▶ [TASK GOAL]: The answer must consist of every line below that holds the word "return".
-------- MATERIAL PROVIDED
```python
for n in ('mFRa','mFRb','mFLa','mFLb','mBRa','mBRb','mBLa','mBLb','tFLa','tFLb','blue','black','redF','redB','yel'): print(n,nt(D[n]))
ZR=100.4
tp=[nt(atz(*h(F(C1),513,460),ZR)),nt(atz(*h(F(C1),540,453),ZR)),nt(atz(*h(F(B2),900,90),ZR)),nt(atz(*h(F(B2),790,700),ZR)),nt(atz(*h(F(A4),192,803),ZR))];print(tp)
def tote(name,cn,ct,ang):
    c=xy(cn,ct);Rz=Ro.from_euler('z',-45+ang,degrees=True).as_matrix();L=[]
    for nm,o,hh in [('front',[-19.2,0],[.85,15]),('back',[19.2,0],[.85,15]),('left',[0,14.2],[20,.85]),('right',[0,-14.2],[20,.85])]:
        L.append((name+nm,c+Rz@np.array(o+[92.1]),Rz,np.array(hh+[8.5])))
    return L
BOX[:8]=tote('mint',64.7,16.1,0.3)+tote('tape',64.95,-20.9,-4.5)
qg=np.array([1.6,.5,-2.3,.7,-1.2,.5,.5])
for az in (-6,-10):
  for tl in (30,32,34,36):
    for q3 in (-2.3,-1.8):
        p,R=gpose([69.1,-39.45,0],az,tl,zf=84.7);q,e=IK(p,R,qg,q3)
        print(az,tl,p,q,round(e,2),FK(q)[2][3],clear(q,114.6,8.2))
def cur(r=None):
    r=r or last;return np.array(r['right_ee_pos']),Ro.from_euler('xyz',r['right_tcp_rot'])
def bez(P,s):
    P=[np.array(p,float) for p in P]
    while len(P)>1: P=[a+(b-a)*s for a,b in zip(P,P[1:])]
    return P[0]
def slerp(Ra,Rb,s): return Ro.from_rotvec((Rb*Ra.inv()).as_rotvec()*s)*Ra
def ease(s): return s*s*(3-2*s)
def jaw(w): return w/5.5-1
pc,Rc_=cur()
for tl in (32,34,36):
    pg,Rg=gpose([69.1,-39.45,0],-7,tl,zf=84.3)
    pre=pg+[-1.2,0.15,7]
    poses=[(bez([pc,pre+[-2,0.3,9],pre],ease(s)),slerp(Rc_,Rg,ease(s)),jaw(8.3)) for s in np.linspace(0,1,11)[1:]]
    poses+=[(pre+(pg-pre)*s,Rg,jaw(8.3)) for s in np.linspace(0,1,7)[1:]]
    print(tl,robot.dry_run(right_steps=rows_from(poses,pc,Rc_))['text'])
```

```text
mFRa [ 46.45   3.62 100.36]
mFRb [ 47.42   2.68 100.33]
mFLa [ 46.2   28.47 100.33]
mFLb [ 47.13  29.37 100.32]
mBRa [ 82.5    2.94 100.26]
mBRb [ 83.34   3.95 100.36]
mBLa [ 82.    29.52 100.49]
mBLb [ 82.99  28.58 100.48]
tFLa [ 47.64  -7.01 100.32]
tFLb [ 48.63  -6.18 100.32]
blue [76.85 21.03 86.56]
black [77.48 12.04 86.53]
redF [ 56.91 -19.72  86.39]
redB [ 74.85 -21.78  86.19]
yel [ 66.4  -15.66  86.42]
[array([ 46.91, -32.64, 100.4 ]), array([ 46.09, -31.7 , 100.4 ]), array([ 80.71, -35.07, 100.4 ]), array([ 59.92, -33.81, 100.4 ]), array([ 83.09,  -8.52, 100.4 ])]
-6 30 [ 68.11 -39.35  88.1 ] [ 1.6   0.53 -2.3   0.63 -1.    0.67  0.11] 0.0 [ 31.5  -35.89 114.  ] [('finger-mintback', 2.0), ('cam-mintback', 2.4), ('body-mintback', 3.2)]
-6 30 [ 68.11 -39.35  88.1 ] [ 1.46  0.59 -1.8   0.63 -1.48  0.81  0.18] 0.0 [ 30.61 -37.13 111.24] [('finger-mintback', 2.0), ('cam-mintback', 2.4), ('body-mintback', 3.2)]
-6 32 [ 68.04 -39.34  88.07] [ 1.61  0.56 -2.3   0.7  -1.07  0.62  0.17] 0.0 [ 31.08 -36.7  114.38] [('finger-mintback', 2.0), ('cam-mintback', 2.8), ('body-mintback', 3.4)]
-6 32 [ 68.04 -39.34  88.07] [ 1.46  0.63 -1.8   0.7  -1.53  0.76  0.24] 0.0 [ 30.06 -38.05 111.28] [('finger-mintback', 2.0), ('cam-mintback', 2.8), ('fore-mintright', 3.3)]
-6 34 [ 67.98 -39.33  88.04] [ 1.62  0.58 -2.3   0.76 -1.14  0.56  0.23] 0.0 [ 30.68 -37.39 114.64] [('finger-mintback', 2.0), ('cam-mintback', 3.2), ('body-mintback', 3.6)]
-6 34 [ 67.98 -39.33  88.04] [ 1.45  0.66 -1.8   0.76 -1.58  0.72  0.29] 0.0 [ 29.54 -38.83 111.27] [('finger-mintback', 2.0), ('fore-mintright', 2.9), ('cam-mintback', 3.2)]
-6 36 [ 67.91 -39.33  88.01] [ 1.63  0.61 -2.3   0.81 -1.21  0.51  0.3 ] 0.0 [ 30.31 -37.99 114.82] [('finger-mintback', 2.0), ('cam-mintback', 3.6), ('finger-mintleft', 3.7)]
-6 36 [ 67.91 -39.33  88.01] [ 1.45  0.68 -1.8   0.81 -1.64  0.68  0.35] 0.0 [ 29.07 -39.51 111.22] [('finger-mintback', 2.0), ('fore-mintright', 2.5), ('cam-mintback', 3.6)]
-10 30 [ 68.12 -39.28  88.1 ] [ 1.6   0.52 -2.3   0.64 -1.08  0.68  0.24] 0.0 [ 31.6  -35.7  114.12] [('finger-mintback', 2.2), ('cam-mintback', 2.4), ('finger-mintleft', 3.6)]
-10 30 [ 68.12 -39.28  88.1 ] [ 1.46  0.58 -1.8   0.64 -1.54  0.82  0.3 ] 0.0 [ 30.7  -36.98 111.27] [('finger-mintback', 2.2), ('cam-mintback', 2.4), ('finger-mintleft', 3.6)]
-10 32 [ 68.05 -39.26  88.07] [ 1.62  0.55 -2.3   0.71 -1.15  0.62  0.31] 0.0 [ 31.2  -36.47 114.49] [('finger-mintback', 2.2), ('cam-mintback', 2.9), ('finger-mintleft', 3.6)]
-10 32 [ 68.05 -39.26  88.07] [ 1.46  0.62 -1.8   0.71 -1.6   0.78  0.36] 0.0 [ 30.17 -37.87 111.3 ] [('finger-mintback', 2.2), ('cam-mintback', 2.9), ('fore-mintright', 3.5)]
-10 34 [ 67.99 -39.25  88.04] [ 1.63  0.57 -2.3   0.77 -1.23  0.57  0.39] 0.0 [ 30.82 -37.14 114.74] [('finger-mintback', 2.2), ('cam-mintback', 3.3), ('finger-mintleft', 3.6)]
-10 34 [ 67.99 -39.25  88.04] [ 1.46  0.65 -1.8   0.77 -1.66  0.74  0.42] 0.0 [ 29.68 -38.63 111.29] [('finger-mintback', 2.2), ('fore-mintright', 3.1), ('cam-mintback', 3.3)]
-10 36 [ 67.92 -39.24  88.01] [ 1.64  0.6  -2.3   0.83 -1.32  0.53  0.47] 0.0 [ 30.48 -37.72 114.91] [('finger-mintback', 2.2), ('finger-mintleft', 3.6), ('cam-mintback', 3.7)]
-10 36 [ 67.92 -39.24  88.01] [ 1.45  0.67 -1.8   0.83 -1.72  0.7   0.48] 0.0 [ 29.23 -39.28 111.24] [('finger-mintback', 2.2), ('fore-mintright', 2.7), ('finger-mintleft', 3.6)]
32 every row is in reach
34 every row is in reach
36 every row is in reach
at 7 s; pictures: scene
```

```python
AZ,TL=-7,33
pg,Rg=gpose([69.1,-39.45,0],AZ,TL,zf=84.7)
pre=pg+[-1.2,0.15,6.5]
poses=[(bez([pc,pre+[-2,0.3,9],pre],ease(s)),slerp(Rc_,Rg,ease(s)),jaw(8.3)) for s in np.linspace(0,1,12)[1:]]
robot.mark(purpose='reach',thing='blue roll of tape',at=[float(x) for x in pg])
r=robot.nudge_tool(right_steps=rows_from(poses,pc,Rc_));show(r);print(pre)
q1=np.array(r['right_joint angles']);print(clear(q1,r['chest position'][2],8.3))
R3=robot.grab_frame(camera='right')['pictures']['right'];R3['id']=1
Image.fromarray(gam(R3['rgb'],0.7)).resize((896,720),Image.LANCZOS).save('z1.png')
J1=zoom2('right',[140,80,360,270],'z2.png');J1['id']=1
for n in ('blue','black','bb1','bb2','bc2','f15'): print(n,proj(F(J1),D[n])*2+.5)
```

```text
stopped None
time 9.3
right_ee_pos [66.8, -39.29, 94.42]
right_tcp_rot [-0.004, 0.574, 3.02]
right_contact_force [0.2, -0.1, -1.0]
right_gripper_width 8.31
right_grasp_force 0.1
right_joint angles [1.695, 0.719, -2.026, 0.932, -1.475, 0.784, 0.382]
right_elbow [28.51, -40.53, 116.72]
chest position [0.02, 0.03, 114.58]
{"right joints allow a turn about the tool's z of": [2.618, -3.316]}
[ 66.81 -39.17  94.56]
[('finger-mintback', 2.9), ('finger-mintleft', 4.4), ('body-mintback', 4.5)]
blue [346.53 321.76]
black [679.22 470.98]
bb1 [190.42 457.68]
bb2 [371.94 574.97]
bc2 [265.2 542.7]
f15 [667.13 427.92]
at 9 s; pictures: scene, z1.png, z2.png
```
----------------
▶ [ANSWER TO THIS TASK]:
    return L
    r=r or last;return np.array(r['right_ee_pos']),Ro.from_euler('xyz',r['right_tcp_rot'])
    return P[0]
def slerp(Ra,Rb,s): return Ro.from_rotvec((Rb*Ra.inv()).as_rotvec()*s)*Ra
def ease(s): return s*s*(3-2*s)
def jaw(w): return w/5.5-1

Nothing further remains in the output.